Reporting to Teachers on One’s Practice
We have also experimented with different rhythms for retreatants’ reports on their meditation practice. At the end of 2020, Dr. Wallace developed a set of eight questions by which he asked all CCR retreatants to report regularly, via email, on their practice. These eight questions cover topics from the hours each day devoted to shamatha and other supporting meditations, inquiring about how meaningful each of these practices is for the retreatant, about challenges one has been facing and how one has dealt with them, about meditative experiences (nyam) and insights that may be arising, about how one is maintaining balance in practice both during formal sessions and between sessions, about how one is maintaining overall health in terms of diet and exercise, and about how one is finding satisfaction in the practice.

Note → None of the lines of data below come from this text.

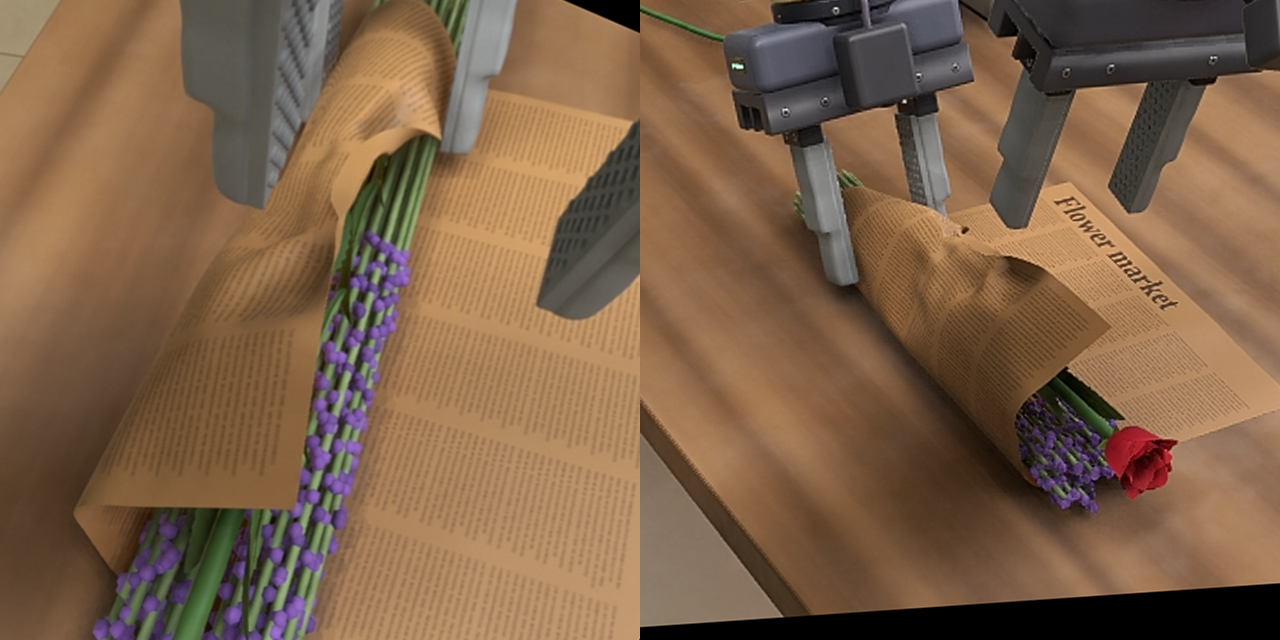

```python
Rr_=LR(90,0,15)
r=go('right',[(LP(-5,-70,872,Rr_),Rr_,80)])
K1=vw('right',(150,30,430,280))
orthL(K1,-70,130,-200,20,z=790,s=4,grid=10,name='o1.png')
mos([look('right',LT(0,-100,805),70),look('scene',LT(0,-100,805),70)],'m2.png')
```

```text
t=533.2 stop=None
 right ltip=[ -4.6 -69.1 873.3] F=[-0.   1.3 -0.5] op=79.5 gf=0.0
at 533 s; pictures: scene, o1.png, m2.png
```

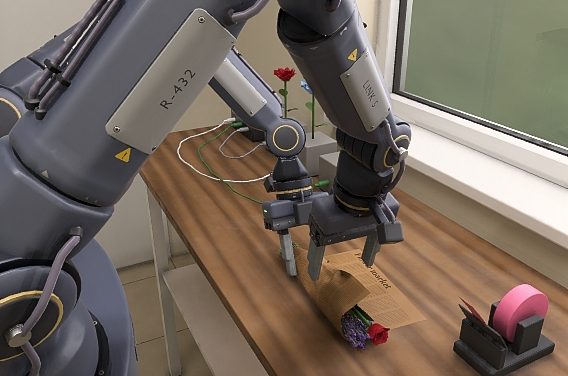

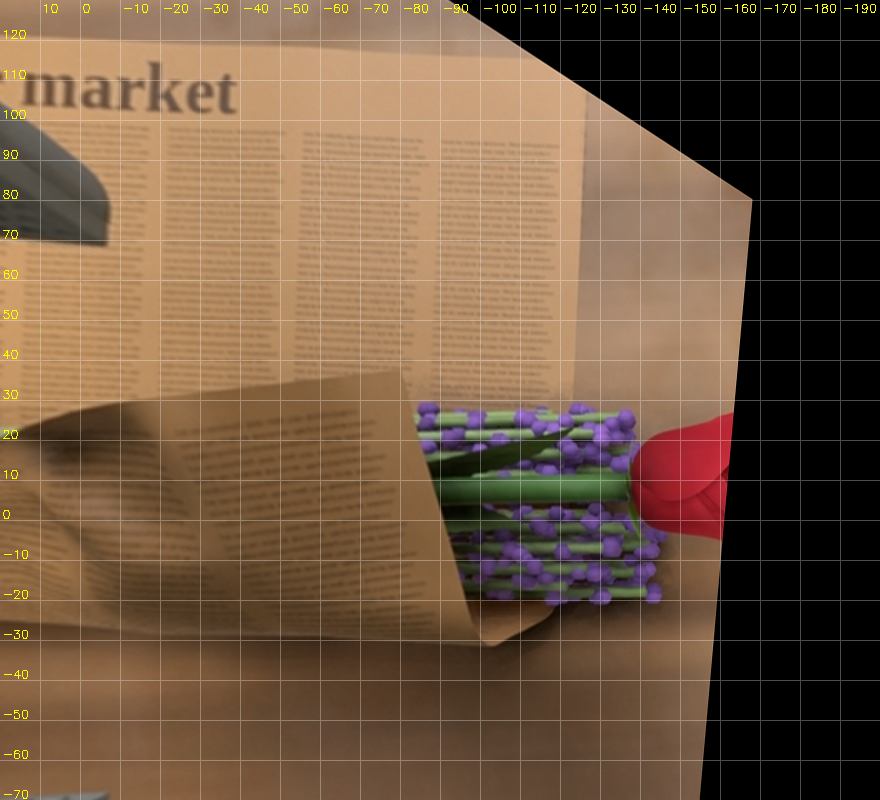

For most of the first two years of our existence as a hermitage, Dr. Wallace was providing guidance from afar, both through monthly video calls with our community and through private email exchanges in response to retreatants’ monthly written reports, as prompted by the eight questions. Doug Veenhof and I were present on-site for meetings when requested by individual retreatants, and occasionally I would hold scheduled check-ins with each retreatant. Individual meetings with Lama Alan were rare, occurring only when he would visit to lead one-week or eight-week retreats.

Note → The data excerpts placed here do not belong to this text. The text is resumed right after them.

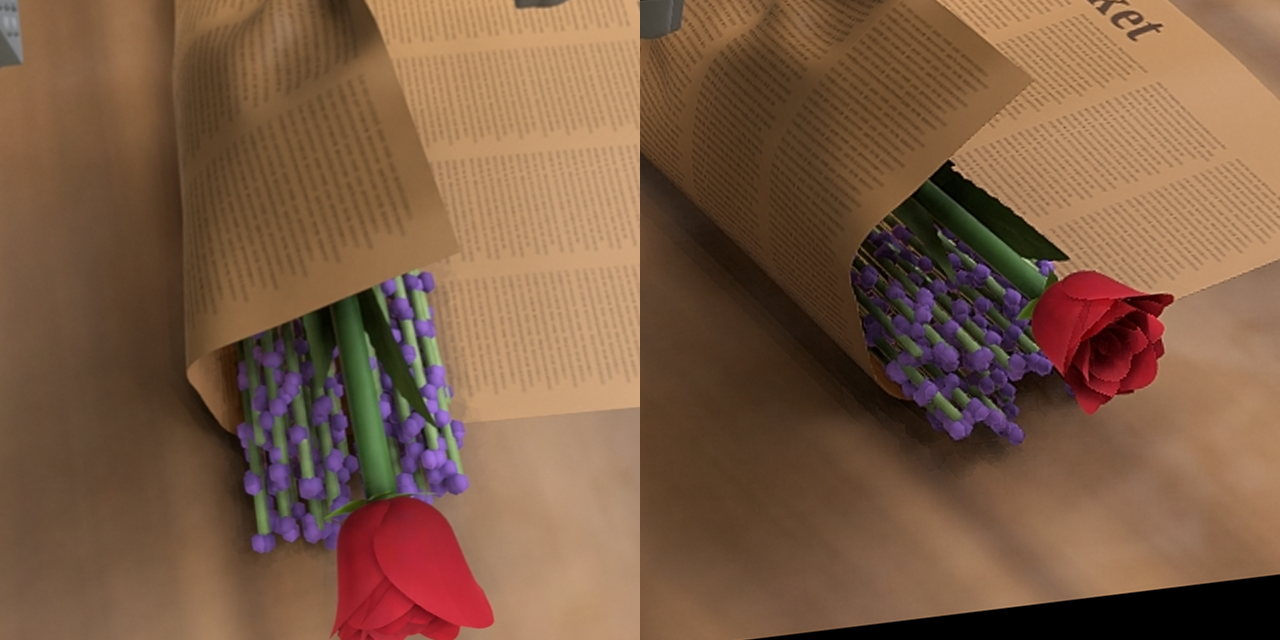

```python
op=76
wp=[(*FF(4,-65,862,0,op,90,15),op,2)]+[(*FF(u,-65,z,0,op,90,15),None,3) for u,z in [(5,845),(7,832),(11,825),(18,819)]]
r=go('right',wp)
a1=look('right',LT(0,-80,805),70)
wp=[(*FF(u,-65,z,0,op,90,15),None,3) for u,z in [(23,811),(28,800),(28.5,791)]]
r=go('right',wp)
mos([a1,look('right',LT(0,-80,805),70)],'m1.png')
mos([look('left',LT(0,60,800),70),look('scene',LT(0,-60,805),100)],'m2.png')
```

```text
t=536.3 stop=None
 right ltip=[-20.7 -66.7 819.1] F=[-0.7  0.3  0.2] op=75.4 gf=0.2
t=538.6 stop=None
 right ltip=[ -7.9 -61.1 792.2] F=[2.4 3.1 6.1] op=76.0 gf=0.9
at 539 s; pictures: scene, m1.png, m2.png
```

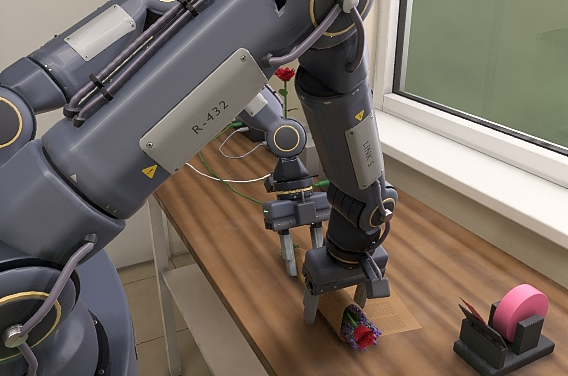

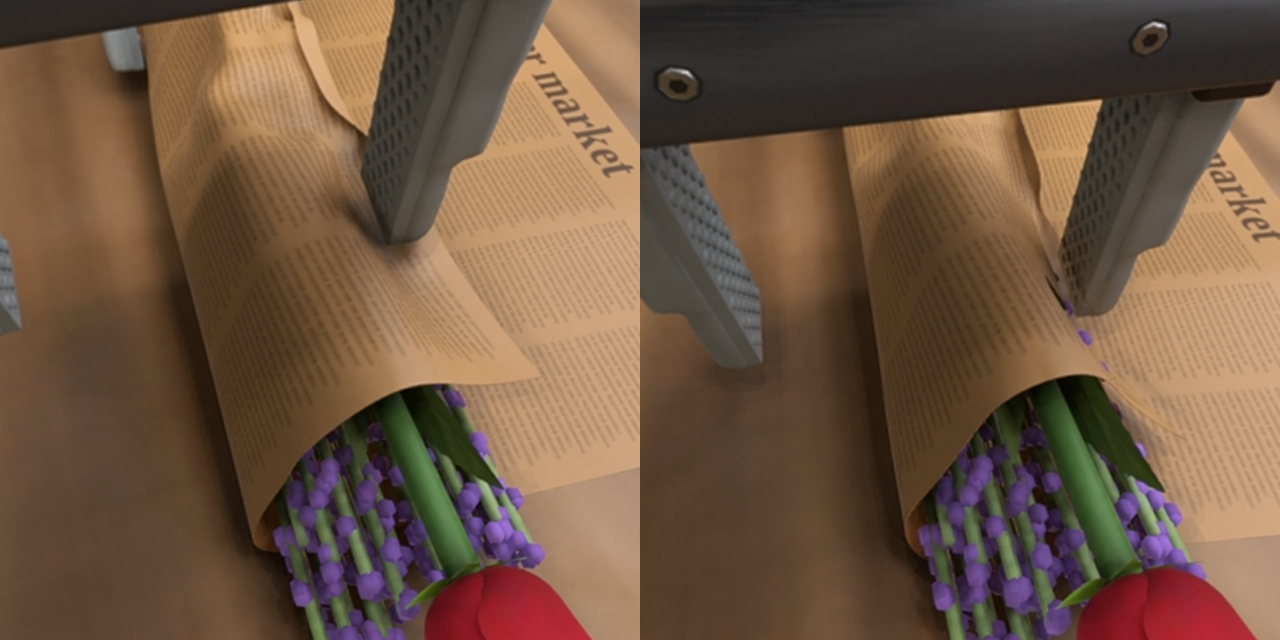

At the beginning of 2023, Dr. Wallace (also known as Lama Alan) entered his own long-awaited personal retreat in Crestone, and urged all retreatants to enter that deep silence with him. For six months, he no longer asked for monthly written reports, but invited retreatants to write to him only if they discerned that it was really necessary, that is, if they had an urgent issue for which they sought personal guidance. By the end of those first six months of 2023, however, Lama Alan and I were deeply saddened to discover that most retreatants had struggled through that period of strict retreat, which had included one in-person meeting with Lama Alan for each of them midway. We realized in retrospect that the majority had not reached out, even when issues had actually arisen in their retreats that should have received our attention. We saw from our experiment in strict silence that at that juncture, even experienced retreatants were not yet ready to remain in a flow of completely uninterrupted retreat for six months. So we again decided to require written reports—now submitted every other month—as the standard for all retreatants’ regular communication with Lama Alan, our spiritual director.
Community Gatherings, Ongoing Teachings, and Individual Meetings
From mid-2023, we also continued to experiment with different cadences for our community gatherings and teachings. We met for group rituals and teachings from Lama Alan in August and October, and then, beginning in November 2023, Lama Alan began offering public teachings roughly every six weeks, which we gradually made available to our larger local community and also online here.
From the beginning of 2025, we established a monthly rhythm that has seemed to work as our most conducive cadence for retreatants thus far. We now alternate monthly between a short teaching followed by a community ritual practice, and a longer teaching geared toward experienced retreatants. Collectively, these are the teachings we now make available to the public through the Seeds of Wisdom Library.
We have clarified for all retreatants that they are welcome to reach out to Lama Alan with a practice question between bimonthly reports, and we are finding that retreatants do so when appropriate. Lama Alan is of course willing to break his own retreat silence to hold an individual meeting with a retreatant when a clear need arises, though such occasions are relatively rare. Retreatants also reach out to resident teacher Doug Veenhof or to me to discuss particular issues in their practice, whether by email, phone, or in person.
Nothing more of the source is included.